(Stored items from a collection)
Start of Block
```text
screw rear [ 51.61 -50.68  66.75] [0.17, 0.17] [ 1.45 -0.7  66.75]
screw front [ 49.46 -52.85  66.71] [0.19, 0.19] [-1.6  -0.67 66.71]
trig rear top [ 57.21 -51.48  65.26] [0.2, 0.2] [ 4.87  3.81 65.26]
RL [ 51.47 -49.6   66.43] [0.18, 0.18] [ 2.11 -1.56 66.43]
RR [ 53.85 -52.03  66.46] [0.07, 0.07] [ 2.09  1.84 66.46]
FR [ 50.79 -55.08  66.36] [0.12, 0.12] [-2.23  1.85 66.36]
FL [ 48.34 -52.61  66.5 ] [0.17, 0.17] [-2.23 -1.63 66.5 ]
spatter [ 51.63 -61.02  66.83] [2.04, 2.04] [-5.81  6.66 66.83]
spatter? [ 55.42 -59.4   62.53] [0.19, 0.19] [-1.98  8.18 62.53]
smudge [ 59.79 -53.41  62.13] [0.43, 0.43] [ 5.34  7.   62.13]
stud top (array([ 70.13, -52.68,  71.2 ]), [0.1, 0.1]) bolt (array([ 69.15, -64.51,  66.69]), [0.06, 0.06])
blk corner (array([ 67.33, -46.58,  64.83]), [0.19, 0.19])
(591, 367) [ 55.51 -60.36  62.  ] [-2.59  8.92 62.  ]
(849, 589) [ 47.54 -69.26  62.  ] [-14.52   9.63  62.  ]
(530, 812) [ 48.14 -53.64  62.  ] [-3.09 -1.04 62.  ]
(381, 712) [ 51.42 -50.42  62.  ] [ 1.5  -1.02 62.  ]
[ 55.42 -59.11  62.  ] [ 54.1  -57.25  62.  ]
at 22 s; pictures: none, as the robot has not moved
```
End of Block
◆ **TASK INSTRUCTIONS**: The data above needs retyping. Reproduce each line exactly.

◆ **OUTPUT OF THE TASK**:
```text
screw rear [ 51.61 -50.68  66.75] [0.17, 0.17] [ 1.45 -0.7  66.75]
screw front [ 49.46 -52.85  66.71] [0.19, 0.19] [-1.6  -0.67 66.71]
trig rear top [ 57.21 -51.48  65.26] [0.2, 0.2] [ 4.87  3.81 65.26]
RL [ 51.47 -49.6   66.43] [0.18, 0.18] [ 2.11 -1.56 66.43]
RR [ 53.85 -52.03  66.46] [0.07, 0.07] [ 2.09  1.84 66.46]
FR [ 50.79 -55.08  66.36] [0.12, 0.12] [-2.23  1.85 66.36]
FL [ 48.34 -52.61  66.5 ] [0.17, 0.17] [-2.23 -1.63 66.5 ]
spatter [ 51.63 -61.02  66.83] [2.04, 2.04] [-5.81  6.66 66.83]
spatter? [ 55.42 -59.4   62.53] [0.19, 0.19] [-1.98  8.18 62.53]
smudge [ 59.79 -53.41  62.13] [0.43, 0.43] [ 5.34  7.   62.13]
stud top (array([ 70.13, -52.68,  71.2 ]), [0.1, 0.1]) bolt (array([ 69.15, -64.51,  66.69]), [0.06, 0.06])
blk corner (array([ 67.33, -46.58,  64.83]), [0.19, 0.19])
(591, 367) [ 55.51 -60.36  62.  ] [-2.59  8.92 62.  ]
(849, 589) [ 47.54 -69.26  62.  ] [-14.52   9.63  62.  ]
(530, 812) [ 48.14 -53.64  62.  ] [-3.09 -1.04 62.  ]
(381, 712) [ 51.42 -50.42  62.  ] [ 1.5  -1.02 62.  ]
[ 55.42 -59.11  62.  ] [ 54.1  -57.25  62.  ]
at 22 s; pictures: none, as the robot has not moved
```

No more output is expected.